FEMMES FEMMES, Paul Vecchiali, 1974
por Pier Paolo Pasolini


Vecchiali, Femmes femmes e Pasolini


Os espectadores de Salò, ou os 120 dias de Sodoma (Salò o le 120 giornate di Sodoma, Pier Paolo Pasolini, 1975) nem sempre compreendem o que se passa quando, no meio do filme, Hélène Surgère (Madame Vaccari) e Sonia Saviange (a pianista) parecem desprender-se de suas respectivas personagens para encenar diante da câmera uma singela passagem cômica, réplica exata e literal de uma cena que essas duas atrizes interpretaram em Femmes femmes, de Paul Vecchiali.

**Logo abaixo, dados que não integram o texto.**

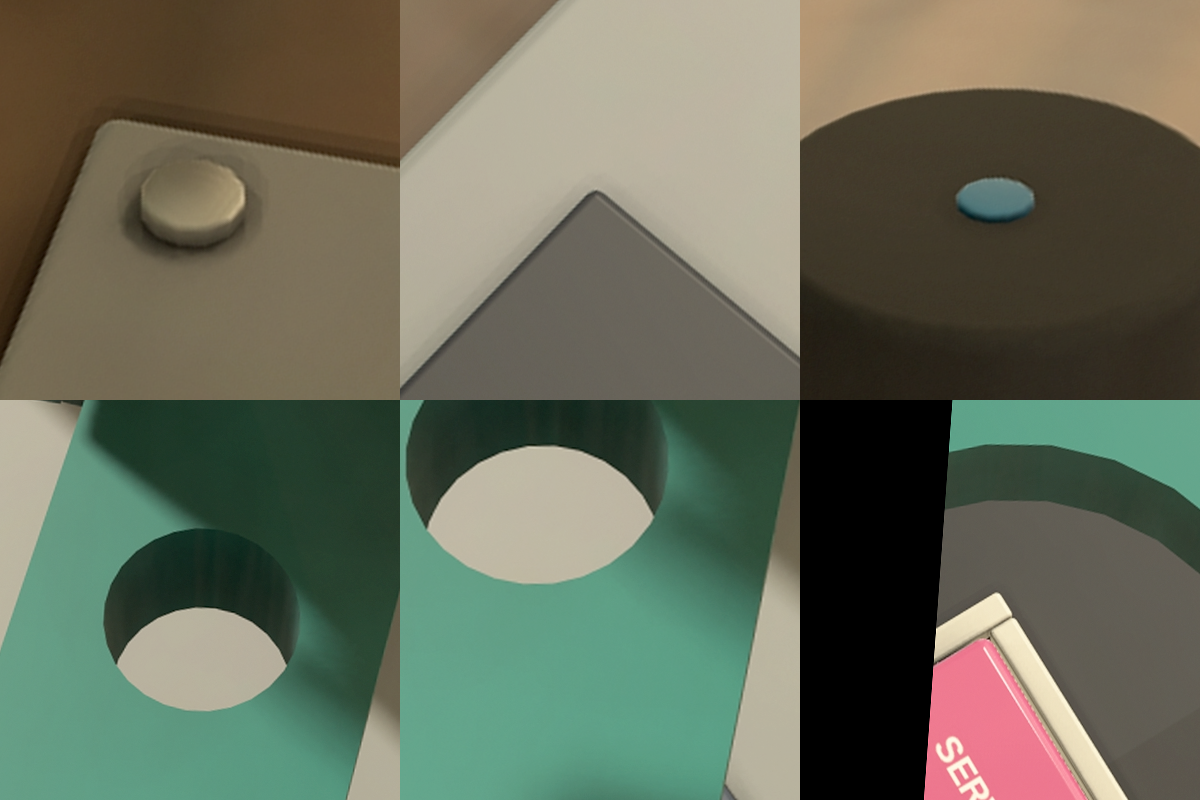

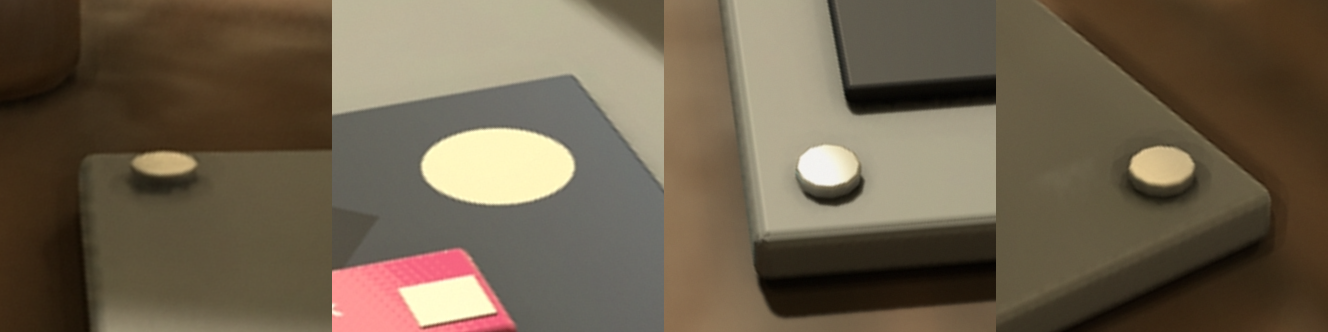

Pier Paolo Pasolini ignorava tudo sobre Paul Vecchiali até a Bienal de Veneza de outubro de 1974. É nesta época que ele assistiu a uma projeção do filme de Vecchiali selecionado com três ou quatro outros filmes franceses para o evento veneziano. O entusiasmo de Pasolini após a projeção de Femmes femmes foi indescritível. Ele quis rever o filme no dia seguinte e solicitou que lhe fosse permitido levar a cópia consigo a Roma a fim de apresentar este filme, “comparável àqueles de Murnau ou Dreyer” (dixit P.P.P.) a seus amigos. Para ajudar o lançamento de Femmes femmes em Paris, ele escreveu um texto dizendo a Vecchiali: “Faça dele bom proveito: se ele puder atrair alguns espectadores a mais, ficarei contente.” Esse texto foi proposto ao Le Monde, que o recusou. É mais fácil precipitar-se na direção do sucesso do que arriscar sua reputação defendendo um cineasta que não tinha nem mesmo o mérito de ser “de vanguarda”! Mais perspicaz e menos timorata, a N.R.F. (La Nouvelle Revue française, Gallimard) publicou o texto de Pasolini no seu número 276 (dezembro de 1975). É esse o texto que reproduzimos abaixo, com autorização das edições Gallimard.

Mas Pasolini não pararia por aí. Quando termina o casting de Salò, ou os 120 dias de Sodoma, imediatamente reserva para Hélène Surgère e Sonia Saviange dois dos quatro papéis femininos de seu filme. Ele declara à época da filmagem ao Corriere della Sera: “Escolhi as duas atrizes francesas após ter visto em Veneza Femmes femmes, de Vecchiali: filme esplêndido no qual as duas atrizes, para permanecer no contexto linguístico francês estão ‘sublimes’”. Um dia, durante as filmagens, ele anuncia a Sonia Saviange e Hélène Surgère que quer fazer uma homenagem ao filme de Vecchiali, não uma piscadela para iniciados, mas uma verdadeira homenagem, direta e explícita. Ele solicitou então às duas atrizes que retomassem por alguns minutos suas antigas personagens. Durante uma sequência de Salò elas então se aproximam da câmera dizendo “Femmes femmes” e começam a encenar a sequência cômica como no filme de Vecchiali. Pasolini solicitou igualmente às duas que retomassem a sequência final de Femmes femmes com as risadas e gritos de dor que anunciam a morte de Sonia.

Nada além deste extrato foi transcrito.